Like liberalism, they try to be more rational than the traditional order, and give us clear, demonstrable, forceful answers that will stand up in the modern battle of ideologies. They do that though by making the world smaller and simpler than it has to be for us to inhabit, and end up as crazy as liberalism and probably more violent.

That's why, I suppose, Alternative Right found it advisable to define itself as "magazine of radical traditionalism," where "radical traditionalism" is defined (I also suppose) in a "big tent" fashion to include people other than the Integral Traditionalists.

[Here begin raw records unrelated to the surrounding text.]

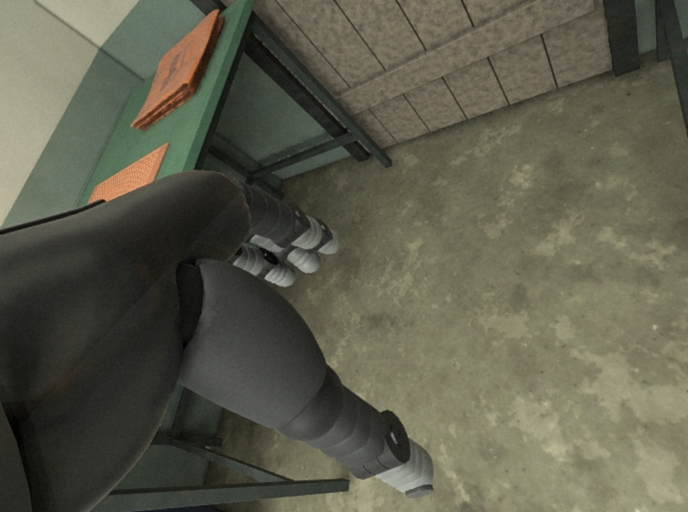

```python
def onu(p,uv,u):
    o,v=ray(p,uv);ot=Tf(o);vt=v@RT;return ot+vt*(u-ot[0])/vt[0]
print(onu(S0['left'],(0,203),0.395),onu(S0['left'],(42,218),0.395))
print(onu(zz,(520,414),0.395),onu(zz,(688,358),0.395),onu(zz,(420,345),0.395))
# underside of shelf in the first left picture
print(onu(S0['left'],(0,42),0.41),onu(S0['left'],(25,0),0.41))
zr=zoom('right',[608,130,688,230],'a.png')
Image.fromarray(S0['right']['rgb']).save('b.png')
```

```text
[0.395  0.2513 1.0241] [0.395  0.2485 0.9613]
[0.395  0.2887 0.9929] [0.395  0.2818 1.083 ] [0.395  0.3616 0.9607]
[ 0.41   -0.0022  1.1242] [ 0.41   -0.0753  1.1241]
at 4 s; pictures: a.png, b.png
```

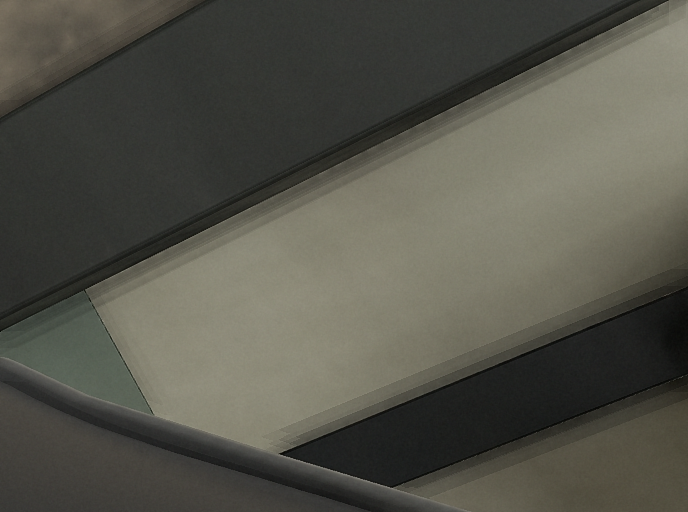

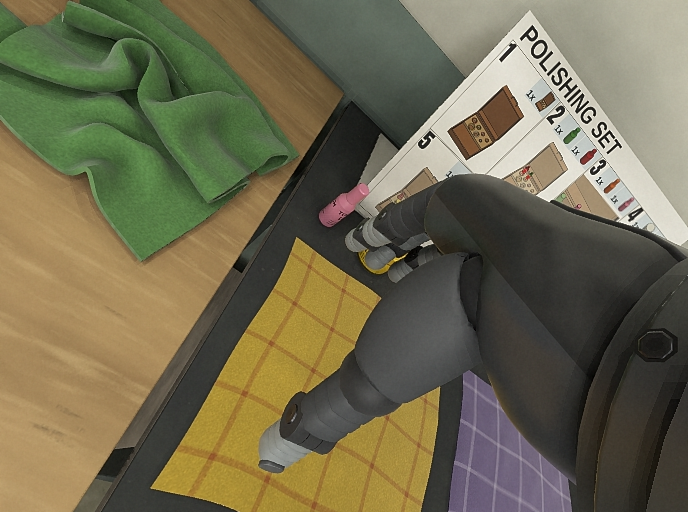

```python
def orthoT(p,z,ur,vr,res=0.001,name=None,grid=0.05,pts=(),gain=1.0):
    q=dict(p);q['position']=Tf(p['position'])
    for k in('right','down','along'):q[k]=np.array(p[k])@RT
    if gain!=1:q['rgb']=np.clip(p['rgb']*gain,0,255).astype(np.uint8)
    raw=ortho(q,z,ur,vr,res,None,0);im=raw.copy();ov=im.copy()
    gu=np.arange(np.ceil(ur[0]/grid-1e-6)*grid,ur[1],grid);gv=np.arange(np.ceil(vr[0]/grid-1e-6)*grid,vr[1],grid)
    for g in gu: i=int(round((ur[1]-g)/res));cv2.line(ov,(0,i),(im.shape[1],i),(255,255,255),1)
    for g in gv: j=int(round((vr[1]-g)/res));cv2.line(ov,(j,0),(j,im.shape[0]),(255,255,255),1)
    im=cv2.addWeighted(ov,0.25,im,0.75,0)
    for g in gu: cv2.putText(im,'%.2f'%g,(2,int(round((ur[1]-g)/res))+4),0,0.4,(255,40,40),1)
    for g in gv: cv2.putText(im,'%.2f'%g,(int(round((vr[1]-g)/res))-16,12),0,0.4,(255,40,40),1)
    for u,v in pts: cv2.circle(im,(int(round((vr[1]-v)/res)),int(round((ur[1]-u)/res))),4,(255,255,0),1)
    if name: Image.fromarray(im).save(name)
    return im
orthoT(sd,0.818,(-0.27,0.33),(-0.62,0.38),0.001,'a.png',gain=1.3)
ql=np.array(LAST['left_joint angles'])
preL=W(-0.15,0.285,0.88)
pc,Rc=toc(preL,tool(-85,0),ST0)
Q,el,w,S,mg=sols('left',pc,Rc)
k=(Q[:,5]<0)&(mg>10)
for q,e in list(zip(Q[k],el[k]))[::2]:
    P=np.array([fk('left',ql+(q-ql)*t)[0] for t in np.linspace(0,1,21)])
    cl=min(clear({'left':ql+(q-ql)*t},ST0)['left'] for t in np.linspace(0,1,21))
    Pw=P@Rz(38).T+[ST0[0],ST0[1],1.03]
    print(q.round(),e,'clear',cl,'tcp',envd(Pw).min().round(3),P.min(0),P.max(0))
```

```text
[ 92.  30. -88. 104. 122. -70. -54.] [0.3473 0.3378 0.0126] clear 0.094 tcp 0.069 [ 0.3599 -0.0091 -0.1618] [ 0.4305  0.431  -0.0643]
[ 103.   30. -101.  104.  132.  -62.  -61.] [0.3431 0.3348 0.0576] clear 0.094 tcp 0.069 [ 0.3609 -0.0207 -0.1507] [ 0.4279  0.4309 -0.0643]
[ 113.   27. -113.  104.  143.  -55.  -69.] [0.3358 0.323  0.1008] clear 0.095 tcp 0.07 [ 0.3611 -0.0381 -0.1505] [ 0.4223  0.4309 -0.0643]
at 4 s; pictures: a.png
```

A big tent is a nice place to discuss things, but it doesn't tell us how to understand the world and organize human life. What's needed to deal with the issues we've run into is some more particular view that--no doubt along with other requirements--accepts that universals, particulars, and intermediate arrangements are all necessary and real. None reduces into the others, and each has its role:

• Universals provide the setting that determines the nature and significance of particulars.
•  Particulars give universals reality and function.
• Intermediate arrangements look both ways. From one direction they bring universals down to earth and make them particular standards individuals can deal with. Instead of Duty we have particular duties to attend to. From the other direction, they connect individuals to more universal concerns by making them part of something concrete larger than themselves.

The basic issue for an alternative right, then, is what can bring particulars, universals, and intermediate arrangements into a stable and satisfying common order that respects each and allows us to make sense of man, the world, and our own lives. Unless we have some such principle we're not going to be able to propose anything that works better than liberalism.

And that, of course, is a religious question. The basic question for the alternative right, then, is which religion best presents a cosmic order that does justice to all its elements. The issues really are that basic. Secular rationalism won't solve them. Assertion of particular identity and denunciation of universals wouldn't solve them even if that move made sense for Western man. We need something beyond those things.